24. Quantum error correction and the fault-tolerance threshold
Why ‘just add more qubits’ underestimates the engineering problem by three orders of magnitude. Shor/Steane codes, the threshold theorem, surface-code overhead, and the Megaquop roadmap (Preskill 2025).
25. Boson sampling and photonic quantum advantage
The Aaronson-Arkhipov 2011 proposal, Jiuzhang 2020 experiment, and why sampling-based supremacy has held up better than circuit-based supremacy. Permanent-of-Gaussians conjecture and the polynomial-hierarchy argument.
26. BQP and the complexity-class zoo
Where BQP sits: above BPP, probably below NP in the worst case, and comfortably inside PSPACE. Bernstein-Vazirani containments, Toda 1991, the Raz-Tal 2019 oracle separation, and implications for quantum advantage claims.
27. Dequantization and the Tang algorithms
How Ewin Tang’s 2018 undergraduate work erased an exponential speedup in quantum recommender systems, and what the broader dequantization program tells us about quantum-ML advantage claims. The Aaronson litmus test applied.
28. Quantum Monte Carlo and amplitude-estimation speedups
Where quadratic quantum speedup plausibly applies to finance and risk: Monte Carlo estimation. The Montanaro 2015 framework, amplitude estimation, option-pricing speedups, and realistic deployment timelines.
How these notes are used
- Self-contained. You can read any one without the others.
- Cross-linked. Related concepts link to each other via Quartz’s graph view.
- Updated. I revise notes when a significant new result appears.
- Honest about limits. Each note ends with Open questions, genuinely unresolved points.

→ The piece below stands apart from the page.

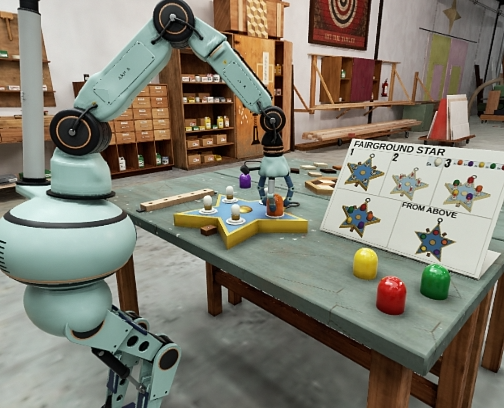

- Reproducible. All figures are generated by Python scripts with fixed random seeds, available in the site repository.
What these notes are NOT
- Not a textbook substitute. For that: Hernán & Robins (2020) Causal Inference: What If; Sutton & Barto (2018) Reinforcement Learning: An Introduction; Hutter (2005) Universal Artificial Intelligence; Angelopoulos, Barber & Bates (2024) Theoretical Foundations of Conformal Prediction.
- Not promotional summaries of recent papers. The goal is understanding, not hype.
- Not a venue for my current research. My applied work has its own publication channel; these notes are pedagogical.